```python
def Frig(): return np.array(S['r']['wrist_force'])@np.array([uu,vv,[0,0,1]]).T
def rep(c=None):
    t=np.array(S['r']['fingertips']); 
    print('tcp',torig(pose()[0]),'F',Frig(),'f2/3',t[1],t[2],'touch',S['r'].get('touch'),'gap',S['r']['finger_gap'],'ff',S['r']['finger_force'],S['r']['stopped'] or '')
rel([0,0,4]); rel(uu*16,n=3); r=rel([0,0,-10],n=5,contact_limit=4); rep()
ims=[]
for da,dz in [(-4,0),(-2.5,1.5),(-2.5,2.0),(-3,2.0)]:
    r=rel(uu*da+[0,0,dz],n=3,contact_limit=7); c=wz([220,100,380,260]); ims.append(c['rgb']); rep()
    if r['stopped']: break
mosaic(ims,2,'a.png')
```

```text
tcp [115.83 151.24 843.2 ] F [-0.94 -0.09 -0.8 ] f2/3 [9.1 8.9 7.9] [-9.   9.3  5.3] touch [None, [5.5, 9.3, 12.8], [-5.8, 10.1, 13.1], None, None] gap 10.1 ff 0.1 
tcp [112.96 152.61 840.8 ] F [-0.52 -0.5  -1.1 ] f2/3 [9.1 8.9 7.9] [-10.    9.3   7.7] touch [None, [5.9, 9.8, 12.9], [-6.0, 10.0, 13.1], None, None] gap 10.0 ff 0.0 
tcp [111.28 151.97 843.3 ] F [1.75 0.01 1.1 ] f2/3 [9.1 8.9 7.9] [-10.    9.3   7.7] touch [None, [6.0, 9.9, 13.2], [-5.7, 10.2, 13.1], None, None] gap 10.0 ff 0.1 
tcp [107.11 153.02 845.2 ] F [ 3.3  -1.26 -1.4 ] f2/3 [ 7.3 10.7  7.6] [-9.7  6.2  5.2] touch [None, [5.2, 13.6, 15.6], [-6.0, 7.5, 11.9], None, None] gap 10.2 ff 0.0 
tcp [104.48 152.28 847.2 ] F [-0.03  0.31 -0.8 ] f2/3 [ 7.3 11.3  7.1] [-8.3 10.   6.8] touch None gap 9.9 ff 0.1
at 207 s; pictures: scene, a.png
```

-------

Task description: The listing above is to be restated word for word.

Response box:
```python
def Frig(): return np.array(S['r']['wrist_force'])@np.array([uu,vv,[0,0,1]]).T
def rep(c=None):
    t=np.array(S['r']['fingertips']); 
    print('tcp',torig(pose()[0]),'F',Frig(),'f2/3',t[1],t[2],'touch',S['r'].get('touch'),'gap',S['r']['finger_gap'],'ff',S['r']['finger_force'],S['r']['stopped'] or '')
rel([0,0,4]); rel(uu*16,n=3); r=rel([0,0,-10],n=5,contact_limit=4); rep()
ims=[]
for da,dz in [(-4,0),(-2.5,1.5),(-2.5,2.0),(-3,2.0)]:
    r=rel(uu*da+[0,0,dz],n=3,contact_limit=7); c=wz([220,100,380,260]); ims.append(c['rgb']); rep()
    if r['stopped']: break
mosaic(ims,2,'a.png')
```

```text
tcp [115.83 151.24 843.2 ] F [-0.94 -0.09 -0.8 ] f2/3 [9.1 8.9 7.9] [-9.   9.3  5.3] touch [None, [5.5, 9.3, 12.8], [-5.8, 10.1, 13.1], None, None] gap 10.1 ff 0.1 
tcp [112.96 152.61 840.8 ] F [-0.52 -0.5  -1.1 ] f2/3 [9.1 8.9 7.9] [-10.    9.3   7.7] touch [None, [5.9, 9.8, 12.9], [-6.0, 10.0, 13.1], None, None] gap 10.0 ff 0.0 
tcp [111.28 151.97 843.3 ] F [1.75 0.01 1.1 ] f2/3 [9.1 8.9 7.9] [-10.    9.3   7.7] touch [None, [6.0, 9.9, 13.2], [-5.7, 10.2, 13.1], None, None] gap 10.0 ff 0.1 
tcp [107.11 153.02 845.2 ] F [ 3.3  -1.26 -1.4 ] f2/3 [ 7.3 10.7  7.6] [-9.7  6.2  5.2] touch [None, [5.2, 13.6, 15.6], [-6.0, 7.5, 11.9], None, None] gap 10.2 ff 0.0 
tcp [104.48 152.28 847.2 ] F [-0.03  0.31 -0.8 ] f2/3 [ 7.3 11.3  7.1] [-8.3 10.   6.8] touch None gap 9.9 ff 0.1
at 207 s; pictures: scene, a.png
```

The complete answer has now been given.